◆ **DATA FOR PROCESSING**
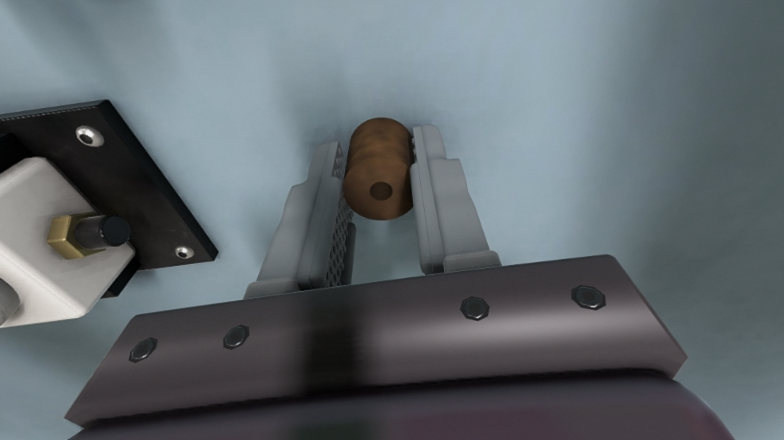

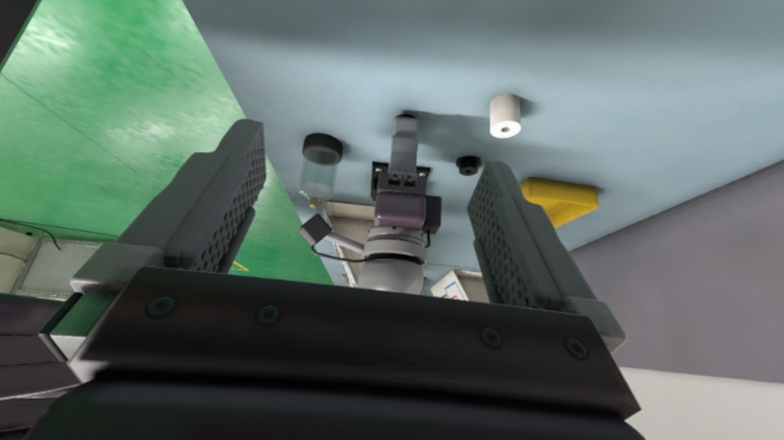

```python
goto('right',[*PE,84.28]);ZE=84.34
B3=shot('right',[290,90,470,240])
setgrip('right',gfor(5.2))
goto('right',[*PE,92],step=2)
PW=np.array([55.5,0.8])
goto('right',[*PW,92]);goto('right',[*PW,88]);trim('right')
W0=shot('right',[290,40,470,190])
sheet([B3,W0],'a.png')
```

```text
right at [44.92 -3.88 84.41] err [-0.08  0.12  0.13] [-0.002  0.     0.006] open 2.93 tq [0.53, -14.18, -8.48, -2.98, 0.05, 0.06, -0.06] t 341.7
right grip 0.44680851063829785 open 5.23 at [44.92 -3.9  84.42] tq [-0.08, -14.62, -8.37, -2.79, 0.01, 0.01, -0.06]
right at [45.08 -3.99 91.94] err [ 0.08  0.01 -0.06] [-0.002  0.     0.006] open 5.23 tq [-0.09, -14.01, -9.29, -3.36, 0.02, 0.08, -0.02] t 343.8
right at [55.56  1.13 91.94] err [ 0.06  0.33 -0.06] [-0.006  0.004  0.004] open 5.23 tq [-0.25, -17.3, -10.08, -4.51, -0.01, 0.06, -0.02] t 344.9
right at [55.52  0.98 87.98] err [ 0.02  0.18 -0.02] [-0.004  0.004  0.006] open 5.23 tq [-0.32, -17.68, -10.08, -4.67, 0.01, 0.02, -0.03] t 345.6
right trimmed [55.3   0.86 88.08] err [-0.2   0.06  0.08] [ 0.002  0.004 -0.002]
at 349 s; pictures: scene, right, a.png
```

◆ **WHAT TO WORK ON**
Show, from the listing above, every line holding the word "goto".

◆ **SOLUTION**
goto('right',[*PE,84.28]);ZE=84.34
goto('right',[*PE,92],step=2)
goto('right',[*PW,92]);goto('right',[*PW,88]);trim('right')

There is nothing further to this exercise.